I have a question from before, but might have been missed, or I didn’t understand the answer, so I try again.
You write the goal of true contribution is
“to estimate how much a user’s signal improves or detracts from the returns of Numerai’s portfolio”
and true contribution is
“gradient of optimized portfolio returns with respect to the NMR staked”
“if a data scientist staked slightly more on their model (thereby increasing their weight in the Stake-Weighted Meta Model), what would the change be to post-optimization portfolio returns?”
So is the gradient the appropriate metric for true contribution goal?
For instance, imagine the user with the best predictions and the perfect stake. Sure, other users predictions can be used to improve, but this particular user shouldn’t increase or decrease their stake because it is already just right.
Do they get a TC of zero? Then as a result, would they be incentivised not to stake on this model?
If so the interests might be misaligned. HF wants TC=0 (ie optimal stake on a model) but staker wants to maximise (TC*stake) and so wants TC>>0
Or is the users own stake always zeroed out when calculating the TC?
TLDR: where am i going wrong if I conclude that TC encourages increased staking on models that will help HF, but discourages continued staking on models already contributing closer to optimal ?
I don’t think it works that way; if someone’s prediction is the best, then increasing their stake will increase the performance of the portfolio, so TC should be positive.

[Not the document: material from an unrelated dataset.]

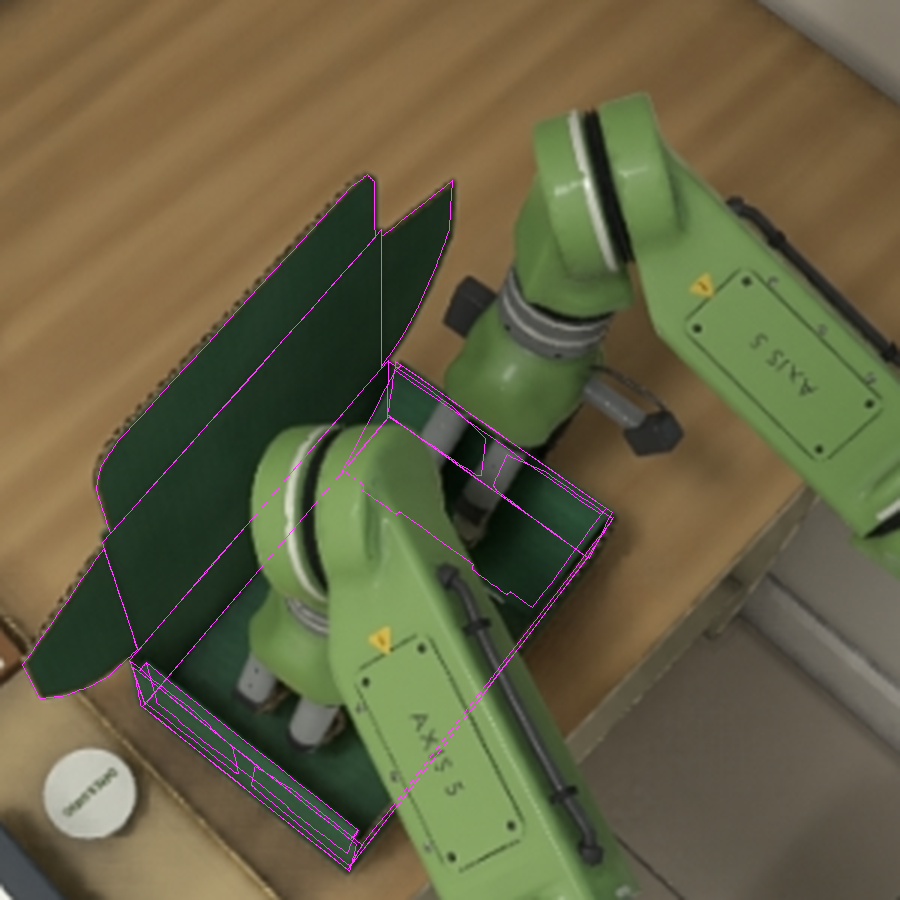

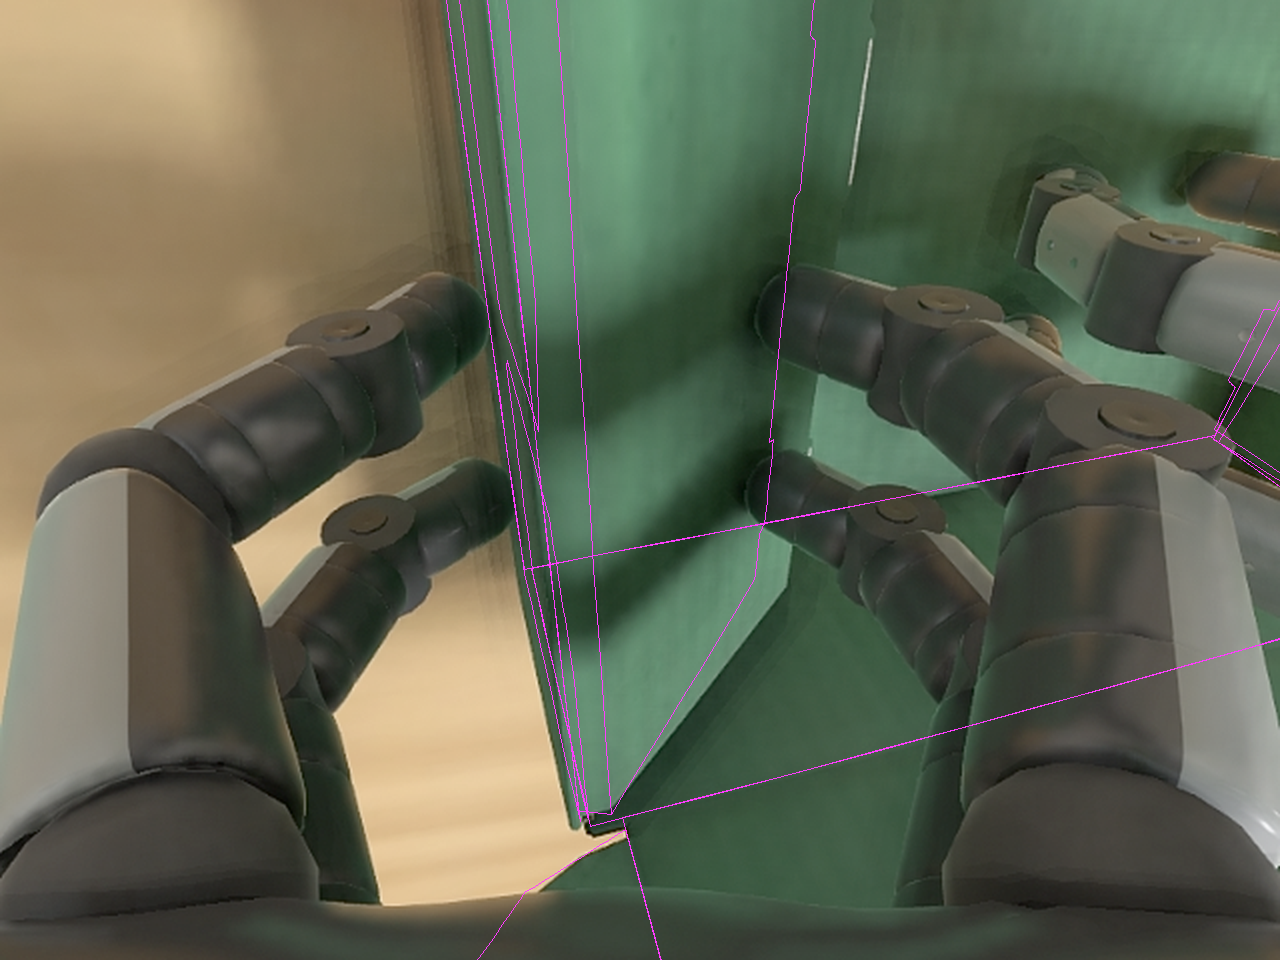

One would, OTOH, get a zero TC if neither increasing nor decreasing one’s stake makes any difference to the portfolio. Which would imply that one’s predictions are pretty much the same as an average prediction.
Note: this is predicated on the assumption I understand TC. That’s still a very weak assumption…
Thanks @mic for the great question. This is a concern I had as well, but it turns out to be far more of a theoretical than an empirical or practical concern. A nice way to assess this is to evaluate the distribution of gradients for each user across the 100 rounds of dropout. Because in each round of dropout ~50% of staked users have their stakes zeroed out, for each user there are ~50 gradients taken with their stake set to 0 and ~50 taken at their full stake. If we compare these two distributions of gradients using a t-test and find their difference to be statistically insignificant then the effect of stake on the TC estimate isn’t much of a concern. I did this analysis on with the largest staker, user stocks_ai_g, and found that indeed it was the case that the difference between the two distributions was statistically insignificant. It looks like there could be a significant difference with extremely large stakes, i.e. 5%+ of the total staked, but no one is even close to that so it really doesn’t matter. Furthermore, the optimal distribution of stakes is a moving target as the market evolves, i.e. what is optimal one week may not be next week, which makes it even less of a concern. And to encourage originality, it has to work such that increased stakes on similar signals yield less and less payout, otherwise it would have the same problems as CORR. But it is something we’ll keep an eye on, just in case!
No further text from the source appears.